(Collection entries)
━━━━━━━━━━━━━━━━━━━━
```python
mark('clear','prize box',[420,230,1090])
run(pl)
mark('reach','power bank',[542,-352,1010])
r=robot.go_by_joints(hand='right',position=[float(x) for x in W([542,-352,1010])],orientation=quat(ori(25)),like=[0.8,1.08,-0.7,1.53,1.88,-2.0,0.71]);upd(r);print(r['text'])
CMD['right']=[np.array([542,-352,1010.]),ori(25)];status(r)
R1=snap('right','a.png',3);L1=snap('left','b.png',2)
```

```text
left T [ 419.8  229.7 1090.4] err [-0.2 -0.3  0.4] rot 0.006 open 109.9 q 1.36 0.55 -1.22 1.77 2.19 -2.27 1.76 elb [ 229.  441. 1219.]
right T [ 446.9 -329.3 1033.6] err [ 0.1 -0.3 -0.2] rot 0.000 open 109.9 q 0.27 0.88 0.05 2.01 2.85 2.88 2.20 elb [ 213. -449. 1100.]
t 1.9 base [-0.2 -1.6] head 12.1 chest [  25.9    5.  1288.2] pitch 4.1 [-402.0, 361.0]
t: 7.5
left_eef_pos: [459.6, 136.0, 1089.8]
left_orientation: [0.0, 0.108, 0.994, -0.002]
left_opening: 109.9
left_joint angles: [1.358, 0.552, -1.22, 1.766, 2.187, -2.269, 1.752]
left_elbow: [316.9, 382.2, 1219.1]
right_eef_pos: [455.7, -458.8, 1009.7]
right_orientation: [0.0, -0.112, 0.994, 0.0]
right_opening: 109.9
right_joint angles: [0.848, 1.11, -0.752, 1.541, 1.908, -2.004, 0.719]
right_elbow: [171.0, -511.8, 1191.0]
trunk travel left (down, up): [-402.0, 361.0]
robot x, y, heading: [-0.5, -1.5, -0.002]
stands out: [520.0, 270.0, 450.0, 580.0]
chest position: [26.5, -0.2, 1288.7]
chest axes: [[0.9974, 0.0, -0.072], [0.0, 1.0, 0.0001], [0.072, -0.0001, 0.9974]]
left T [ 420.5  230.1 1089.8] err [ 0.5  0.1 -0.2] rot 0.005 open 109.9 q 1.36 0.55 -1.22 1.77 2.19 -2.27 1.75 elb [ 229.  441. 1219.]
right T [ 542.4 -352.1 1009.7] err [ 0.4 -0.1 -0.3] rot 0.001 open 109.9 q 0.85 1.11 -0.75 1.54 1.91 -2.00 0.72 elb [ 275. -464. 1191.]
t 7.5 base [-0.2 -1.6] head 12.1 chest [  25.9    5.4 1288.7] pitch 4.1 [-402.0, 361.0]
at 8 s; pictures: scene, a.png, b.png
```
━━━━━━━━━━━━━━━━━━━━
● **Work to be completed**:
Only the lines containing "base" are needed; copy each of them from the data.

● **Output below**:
t 1.9 base [-0.2 -1.6] head 12.1 chest [  25.9    5.  1288.2] pitch 4.1 [-402.0, 361.0]
t 7.5 base [-0.2 -1.6] head 12.1 chest [  25.9    5.4 1288.7] pitch 4.1 [-402.0, 361.0]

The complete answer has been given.